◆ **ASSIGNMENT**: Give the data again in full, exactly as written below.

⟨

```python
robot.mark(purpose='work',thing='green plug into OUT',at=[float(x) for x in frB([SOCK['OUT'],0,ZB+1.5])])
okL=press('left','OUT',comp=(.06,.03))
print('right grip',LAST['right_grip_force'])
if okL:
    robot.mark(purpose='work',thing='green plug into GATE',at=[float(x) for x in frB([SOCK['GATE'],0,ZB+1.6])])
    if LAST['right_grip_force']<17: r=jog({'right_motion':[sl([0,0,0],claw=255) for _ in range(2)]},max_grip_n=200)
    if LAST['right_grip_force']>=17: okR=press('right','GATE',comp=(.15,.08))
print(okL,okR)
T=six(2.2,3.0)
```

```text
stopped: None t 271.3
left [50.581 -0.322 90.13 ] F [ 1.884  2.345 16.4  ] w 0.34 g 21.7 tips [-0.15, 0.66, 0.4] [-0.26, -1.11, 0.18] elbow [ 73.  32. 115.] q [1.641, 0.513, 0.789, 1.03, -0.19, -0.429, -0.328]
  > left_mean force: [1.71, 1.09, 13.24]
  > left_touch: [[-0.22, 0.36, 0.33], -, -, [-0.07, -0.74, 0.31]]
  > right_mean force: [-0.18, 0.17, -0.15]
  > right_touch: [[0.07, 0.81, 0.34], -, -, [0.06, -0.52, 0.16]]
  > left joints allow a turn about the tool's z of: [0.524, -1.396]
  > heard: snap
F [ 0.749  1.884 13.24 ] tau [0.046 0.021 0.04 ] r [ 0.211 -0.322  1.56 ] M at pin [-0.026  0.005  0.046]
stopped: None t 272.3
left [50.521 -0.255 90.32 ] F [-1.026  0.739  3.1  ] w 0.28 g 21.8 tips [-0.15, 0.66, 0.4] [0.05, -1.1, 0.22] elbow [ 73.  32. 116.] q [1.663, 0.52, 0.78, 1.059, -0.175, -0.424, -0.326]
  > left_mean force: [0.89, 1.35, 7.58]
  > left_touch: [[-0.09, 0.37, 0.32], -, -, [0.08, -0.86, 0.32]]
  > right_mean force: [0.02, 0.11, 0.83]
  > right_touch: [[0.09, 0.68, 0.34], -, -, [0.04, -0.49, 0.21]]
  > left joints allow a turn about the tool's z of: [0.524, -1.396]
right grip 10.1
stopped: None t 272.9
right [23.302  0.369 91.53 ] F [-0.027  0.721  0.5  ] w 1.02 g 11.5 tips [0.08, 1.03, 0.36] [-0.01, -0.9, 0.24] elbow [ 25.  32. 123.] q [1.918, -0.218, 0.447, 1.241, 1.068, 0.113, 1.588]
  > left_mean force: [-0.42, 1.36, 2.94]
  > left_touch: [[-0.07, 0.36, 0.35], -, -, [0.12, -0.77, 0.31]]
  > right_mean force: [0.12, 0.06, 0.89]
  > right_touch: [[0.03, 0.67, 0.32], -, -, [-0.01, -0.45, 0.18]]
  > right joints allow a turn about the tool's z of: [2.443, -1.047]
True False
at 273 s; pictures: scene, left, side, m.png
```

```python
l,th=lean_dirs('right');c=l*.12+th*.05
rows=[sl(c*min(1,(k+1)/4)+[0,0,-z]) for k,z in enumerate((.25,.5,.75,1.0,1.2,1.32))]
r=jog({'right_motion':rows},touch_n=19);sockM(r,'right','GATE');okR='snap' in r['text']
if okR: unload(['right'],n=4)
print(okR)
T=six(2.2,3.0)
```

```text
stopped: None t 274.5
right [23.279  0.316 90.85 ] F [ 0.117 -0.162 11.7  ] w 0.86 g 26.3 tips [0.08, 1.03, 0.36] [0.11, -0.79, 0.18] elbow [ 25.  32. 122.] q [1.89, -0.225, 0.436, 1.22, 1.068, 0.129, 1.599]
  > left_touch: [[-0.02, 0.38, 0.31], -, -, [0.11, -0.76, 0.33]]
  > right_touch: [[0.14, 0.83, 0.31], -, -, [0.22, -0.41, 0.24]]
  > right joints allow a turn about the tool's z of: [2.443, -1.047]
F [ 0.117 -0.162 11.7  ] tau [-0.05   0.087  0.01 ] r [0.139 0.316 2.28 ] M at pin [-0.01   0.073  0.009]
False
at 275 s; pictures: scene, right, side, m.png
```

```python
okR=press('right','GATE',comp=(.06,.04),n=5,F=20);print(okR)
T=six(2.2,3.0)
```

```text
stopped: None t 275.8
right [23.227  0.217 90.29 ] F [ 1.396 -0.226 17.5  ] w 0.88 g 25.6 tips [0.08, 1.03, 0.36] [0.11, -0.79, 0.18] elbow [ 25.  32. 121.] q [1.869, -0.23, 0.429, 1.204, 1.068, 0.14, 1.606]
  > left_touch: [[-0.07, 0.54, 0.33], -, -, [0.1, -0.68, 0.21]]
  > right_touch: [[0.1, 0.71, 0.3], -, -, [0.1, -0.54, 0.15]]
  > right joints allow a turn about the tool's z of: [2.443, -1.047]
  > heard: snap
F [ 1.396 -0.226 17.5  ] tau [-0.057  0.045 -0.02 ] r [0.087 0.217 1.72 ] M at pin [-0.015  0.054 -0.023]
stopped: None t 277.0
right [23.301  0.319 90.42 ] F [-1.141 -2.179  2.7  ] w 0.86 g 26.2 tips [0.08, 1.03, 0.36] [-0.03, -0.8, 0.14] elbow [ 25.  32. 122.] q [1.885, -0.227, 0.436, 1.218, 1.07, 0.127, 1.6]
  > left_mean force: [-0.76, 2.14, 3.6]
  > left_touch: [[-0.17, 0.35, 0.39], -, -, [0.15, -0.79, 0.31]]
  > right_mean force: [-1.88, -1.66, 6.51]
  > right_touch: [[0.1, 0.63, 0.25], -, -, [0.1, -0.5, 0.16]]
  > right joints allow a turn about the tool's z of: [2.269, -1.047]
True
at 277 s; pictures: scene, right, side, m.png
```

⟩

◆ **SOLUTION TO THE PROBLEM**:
```python
robot.mark(purpose='work',thing='green plug into OUT',at=[float(x) for x in frB([SOCK['OUT'],0,ZB+1.5])])
okL=press('left','OUT',comp=(.06,.03))
print('right grip',LAST['right_grip_force'])
if okL:
    robot.mark(purpose='work',thing='green plug into GATE',at=[float(x) for x in frB([SOCK['GATE'],0,ZB+1.6])])
    if LAST['right_grip_force']<17: r=jog({'right_motion':[sl([0,0,0],claw=255) for _ in range(2)]},max_grip_n=200)
    if LAST['right_grip_force']>=17: okR=press('right','GATE',comp=(.15,.08))
print(okL,okR)
T=six(2.2,3.0)
```

```text
stopped: None t 271.3
left [50.581 -0.322 90.13 ] F [ 1.884  2.345 16.4  ] w 0.34 g 21.7 tips [-0.15, 0.66, 0.4] [-0.26, -1.11, 0.18] elbow [ 73.  32. 115.] q [1.641, 0.513, 0.789, 1.03, -0.19, -0.429, -0.328]
  > left_mean force: [1.71, 1.09, 13.24]
  > left_touch: [[-0.22, 0.36, 0.33], -, -, [-0.07, -0.74, 0.31]]
  > right_mean force: [-0.18, 0.17, -0.15]
  > right_touch: [[0.07, 0.81, 0.34], -, -, [0.06, -0.52, 0.16]]
  > left joints allow a turn about the tool's z of: [0.524, -1.396]
  > heard: snap
F [ 0.749  1.884 13.24 ] tau [0.046 0.021 0.04 ] r [ 0.211 -0.322  1.56 ] M at pin [-0.026  0.005  0.046]
stopped: None t 272.3
left [50.521 -0.255 90.32 ] F [-1.026  0.739  3.1  ] w 0.28 g 21.8 tips [-0.15, 0.66, 0.4] [0.05, -1.1, 0.22] elbow [ 73.  32. 116.] q [1.663, 0.52, 0.78, 1.059, -0.175, -0.424, -0.326]
  > left_mean force: [0.89, 1.35, 7.58]
  > left_touch: [[-0.09, 0.37, 0.32], -, -, [0.08, -0.86, 0.32]]
  > right_mean force: [0.02, 0.11, 0.83]
  > right_touch: [[0.09, 0.68, 0.34], -, -, [0.04, -0.49, 0.21]]
  > left joints allow a turn about the tool's z of: [0.524, -1.396]
right grip 10.1
stopped: None t 272.9
right [23.302  0.369 91.53 ] F [-0.027  0.721  0.5  ] w 1.02 g 11.5 tips [0.08, 1.03, 0.36] [-0.01, -0.9, 0.24] elbow [ 25.  32. 123.] q [1.918, -0.218, 0.447, 1.241, 1.068, 0.113, 1.588]
  > left_mean force: [-0.42, 1.36, 2.94]
  > left_touch: [[-0.07, 0.36, 0.35], -, -, [0.12, -0.77, 0.31]]
  > right_mean force: [0.12, 0.06, 0.89]
  > right_touch: [[0.03, 0.67, 0.32], -, -, [-0.01, -0.45, 0.18]]
  > right joints allow a turn about the tool's z of: [2.443, -1.047]
True False
at 273 s; pictures: scene, left, side, m.png
```

```python
l,th=lean_dirs('right');c=l*.12+th*.05
rows=[sl(c*min(1,(k+1)/4)+[0,0,-z]) for k,z in enumerate((.25,.5,.75,1.0,1.2,1.32))]
r=jog({'right_motion':rows},touch_n=19);sockM(r,'right','GATE');okR='snap' in r['text']
if okR: unload(['right'],n=4)
print(okR)
T=six(2.2,3.0)
```

```text
stopped: None t 274.5
right [23.279  0.316 90.85 ] F [ 0.117 -0.162 11.7  ] w 0.86 g 26.3 tips [0.08, 1.03, 0.36] [0.11, -0.79, 0.18] elbow [ 25.  32. 122.] q [1.89, -0.225, 0.436, 1.22, 1.068, 0.129, 1.599]
  > left_touch: [[-0.02, 0.38, 0.31], -, -, [0.11, -0.76, 0.33]]
  > right_touch: [[0.14, 0.83, 0.31], -, -, [0.22, -0.41, 0.24]]
  > right joints allow a turn about the tool's z of: [2.443, -1.047]
F [ 0.117 -0.162 11.7  ] tau [-0.05   0.087  0.01 ] r [0.139 0.316 2.28 ] M at pin [-0.01   0.073  0.009]
False
at 275 s; pictures: scene, right, side, m.png
```

```python
okR=press('right','GATE',comp=(.06,.04),n=5,F=20);print(okR)
T=six(2.2,3.0)
```

```text
stopped: None t 275.8
right [23.227  0.217 90.29 ] F [ 1.396 -0.226 17.5  ] w 0.88 g 25.6 tips [0.08, 1.03, 0.36] [0.11, -0.79, 0.18] elbow [ 25.  32. 121.] q [1.869, -0.23, 0.429, 1.204, 1.068, 0.14, 1.606]
  > left_touch: [[-0.07, 0.54, 0.33], -, -, [0.1, -0.68, 0.21]]
  > right_touch: [[0.1, 0.71, 0.3], -, -, [0.1, -0.54, 0.15]]
  > right joints allow a turn about the tool's z of: [2.443, -1.047]
  > heard: snap
F [ 1.396 -0.226 17.5  ] tau [-0.057  0.045 -0.02 ] r [0.087 0.217 1.72 ] M at pin [-0.015  0.054 -0.023]
stopped: None t 277.0
right [23.301  0.319 90.42 ] F [-1.141 -2.179  2.7  ] w 0.86 g 26.2 tips [0.08, 1.03, 0.36] [-0.03, -0.8, 0.14] elbow [ 25.  32. 122.] q [1.885, -0.227, 0.436, 1.218, 1.07, 0.127, 1.6]
  > left_mean force: [-0.76, 2.14, 3.6]
  > left_touch: [[-0.17, 0.35, 0.39], -, -, [0.15, -0.79, 0.31]]
  > right_mean force: [-1.88, -1.66, 6.51]
  > right_touch: [[0.1, 0.63, 0.25], -, -, [0.1, -0.5, 0.16]]
  > right joints allow a turn about the tool's z of: [2.269, -1.047]
True
at 277 s; pictures: scene, right, side, m.png
```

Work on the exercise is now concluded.